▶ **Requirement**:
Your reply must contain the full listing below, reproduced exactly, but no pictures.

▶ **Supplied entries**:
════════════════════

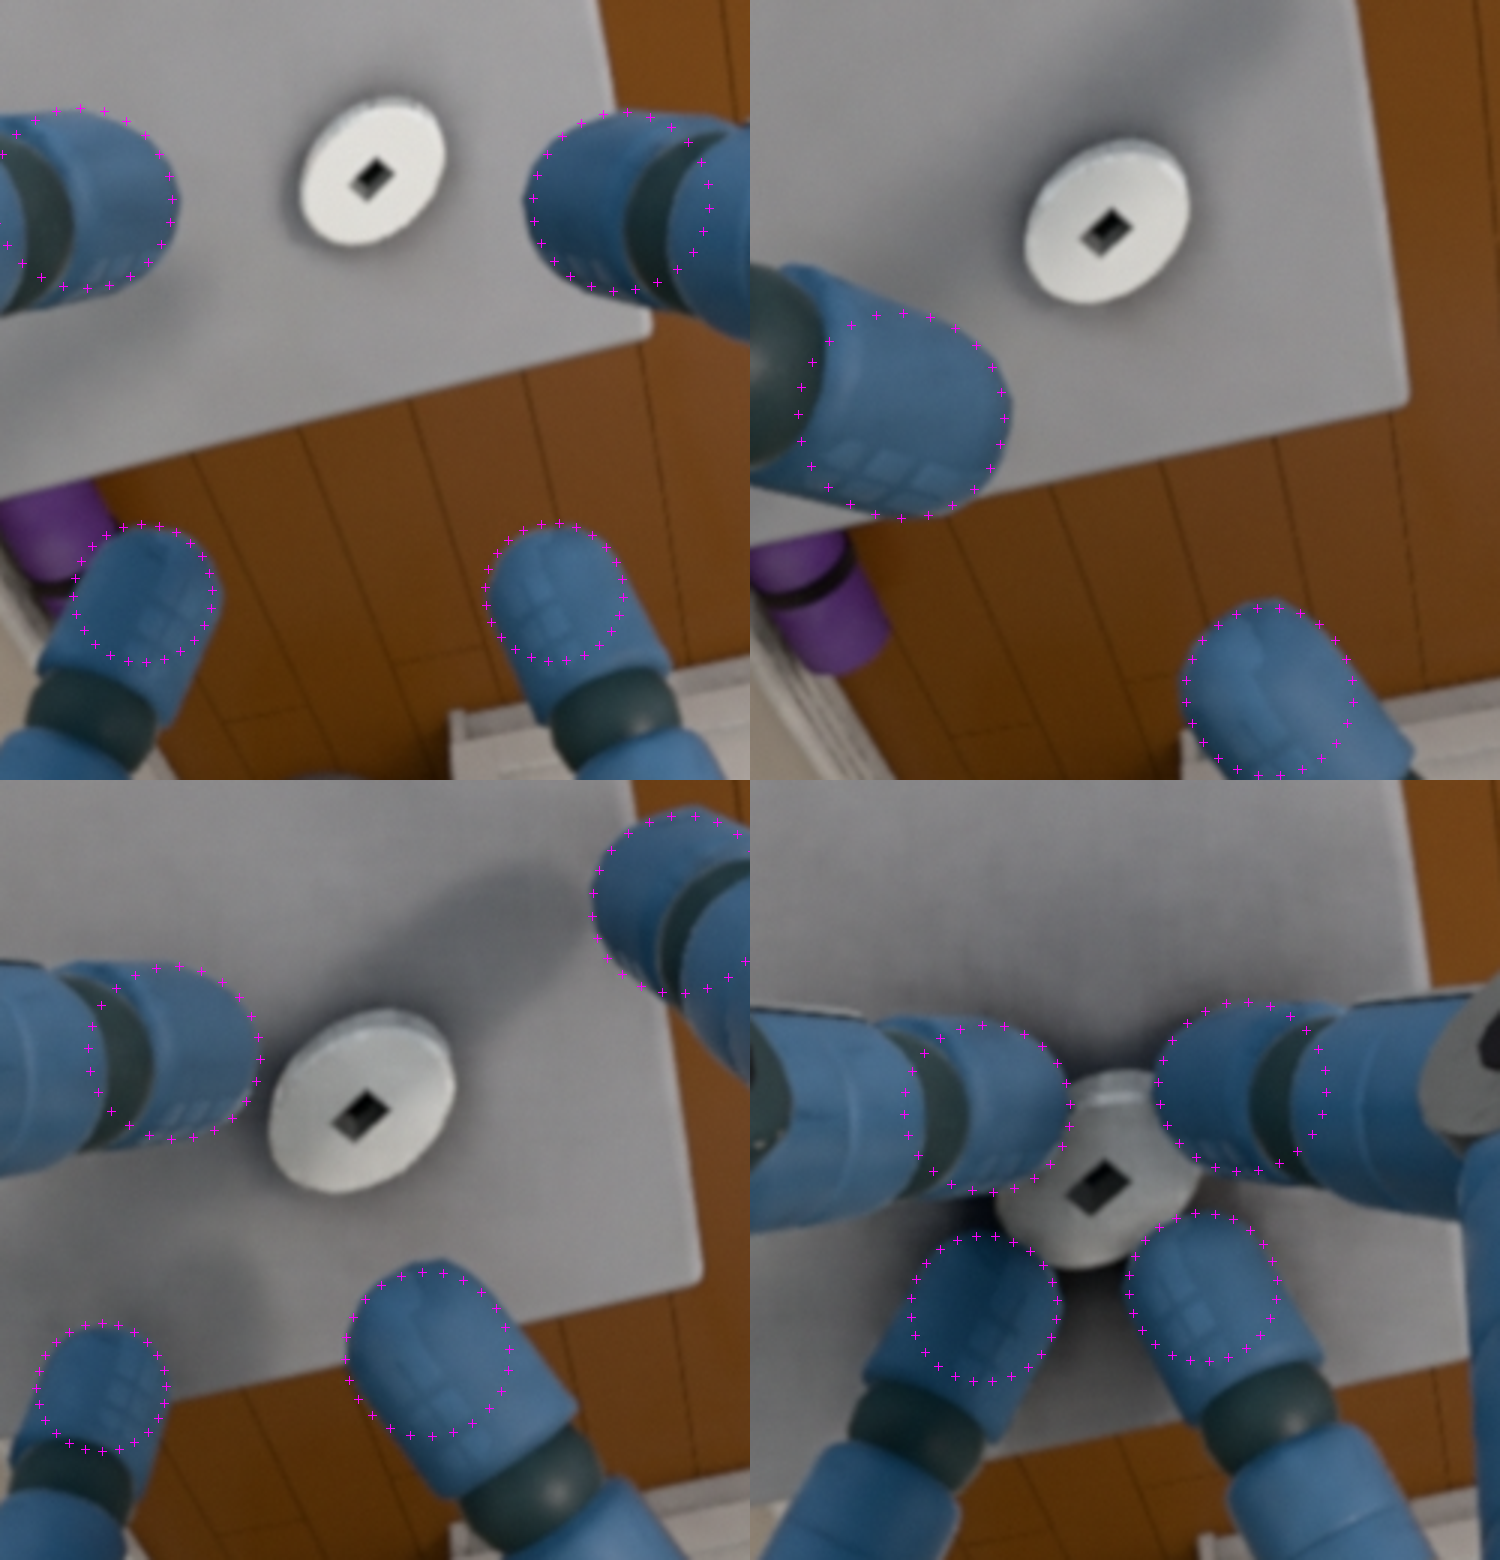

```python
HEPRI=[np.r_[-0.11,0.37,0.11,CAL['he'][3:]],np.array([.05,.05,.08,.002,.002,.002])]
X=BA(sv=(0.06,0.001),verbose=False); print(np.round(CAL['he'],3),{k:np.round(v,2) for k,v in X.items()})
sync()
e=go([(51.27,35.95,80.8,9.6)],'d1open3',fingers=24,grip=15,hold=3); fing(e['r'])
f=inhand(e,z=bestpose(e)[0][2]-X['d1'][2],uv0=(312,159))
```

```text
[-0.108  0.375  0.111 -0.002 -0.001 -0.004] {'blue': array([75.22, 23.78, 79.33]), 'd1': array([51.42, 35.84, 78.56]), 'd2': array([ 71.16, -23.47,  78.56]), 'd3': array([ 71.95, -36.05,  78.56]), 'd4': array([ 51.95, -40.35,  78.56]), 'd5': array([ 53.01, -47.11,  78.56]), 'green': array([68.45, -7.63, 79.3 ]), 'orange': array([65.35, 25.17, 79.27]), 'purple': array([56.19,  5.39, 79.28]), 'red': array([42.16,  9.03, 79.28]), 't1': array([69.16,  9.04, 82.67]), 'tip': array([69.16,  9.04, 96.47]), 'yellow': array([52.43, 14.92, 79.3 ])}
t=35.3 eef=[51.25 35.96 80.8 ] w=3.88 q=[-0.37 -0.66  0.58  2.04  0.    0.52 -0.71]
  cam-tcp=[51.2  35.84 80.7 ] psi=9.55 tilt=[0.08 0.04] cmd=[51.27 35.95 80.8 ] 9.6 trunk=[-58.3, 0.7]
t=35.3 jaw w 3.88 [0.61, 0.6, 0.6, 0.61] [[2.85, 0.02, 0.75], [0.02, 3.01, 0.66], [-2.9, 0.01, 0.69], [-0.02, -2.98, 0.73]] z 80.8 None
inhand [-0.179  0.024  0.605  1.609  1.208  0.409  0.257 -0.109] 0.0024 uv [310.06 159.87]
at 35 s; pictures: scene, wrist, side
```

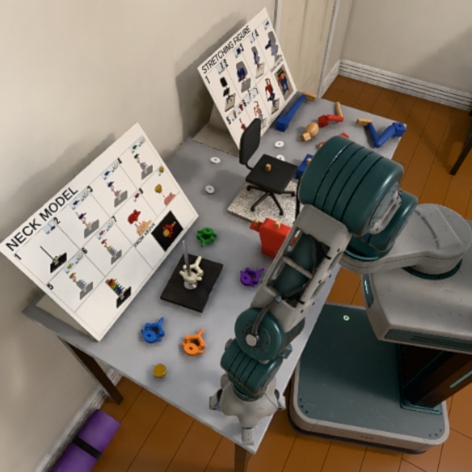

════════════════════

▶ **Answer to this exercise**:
```python
HEPRI=[np.r_[-0.11,0.37,0.11,CAL['he'][3:]],np.array([.05,.05,.08,.002,.002,.002])]
X=BA(sv=(0.06,0.001),verbose=False); print(np.round(CAL['he'],3),{k:np.round(v,2) for k,v in X.items()})
sync()
e=go([(51.27,35.95,80.8,9.6)],'d1open3',fingers=24,grip=15,hold=3); fing(e['r'])
f=inhand(e,z=bestpose(e)[0][2]-X['d1'][2],uv0=(312,159))
```

```text
[-0.108  0.375  0.111 -0.002 -0.001 -0.004] {'blue': array([75.22, 23.78, 79.33]), 'd1': array([51.42, 35.84, 78.56]), 'd2': array([ 71.16, -23.47,  78.56]), 'd3': array([ 71.95, -36.05,  78.56]), 'd4': array([ 51.95, -40.35,  78.56]), 'd5': array([ 53.01, -47.11,  78.56]), 'green': array([68.45, -7.63, 79.3 ]), 'orange': array([65.35, 25.17, 79.27]), 'purple': array([56.19,  5.39, 79.28]), 'red': array([42.16,  9.03, 79.28]), 't1': array([69.16,  9.04, 82.67]), 'tip': array([69.16,  9.04, 96.47]), 'yellow': array([52.43, 14.92, 79.3 ])}
t=35.3 eef=[51.25 35.96 80.8 ] w=3.88 q=[-0.37 -0.66  0.58  2.04  0.    0.52 -0.71]
  cam-tcp=[51.2  35.84 80.7 ] psi=9.55 tilt=[0.08 0.04] cmd=[51.27 35.95 80.8 ] 9.6 trunk=[-58.3, 0.7]
t=35.3 jaw w 3.88 [0.61, 0.6, 0.6, 0.61] [[2.85, 0.02, 0.75], [0.02, 3.01, 0.66], [-2.9, 0.01, 0.69], [-0.02, -2.98, 0.73]] z 80.8 None
inhand [-0.179  0.024  0.605  1.609  1.208  0.409  0.257 -0.109] 0.0024 uv [310.06 159.87]
at 35 s; pictures: scene, wrist, side
```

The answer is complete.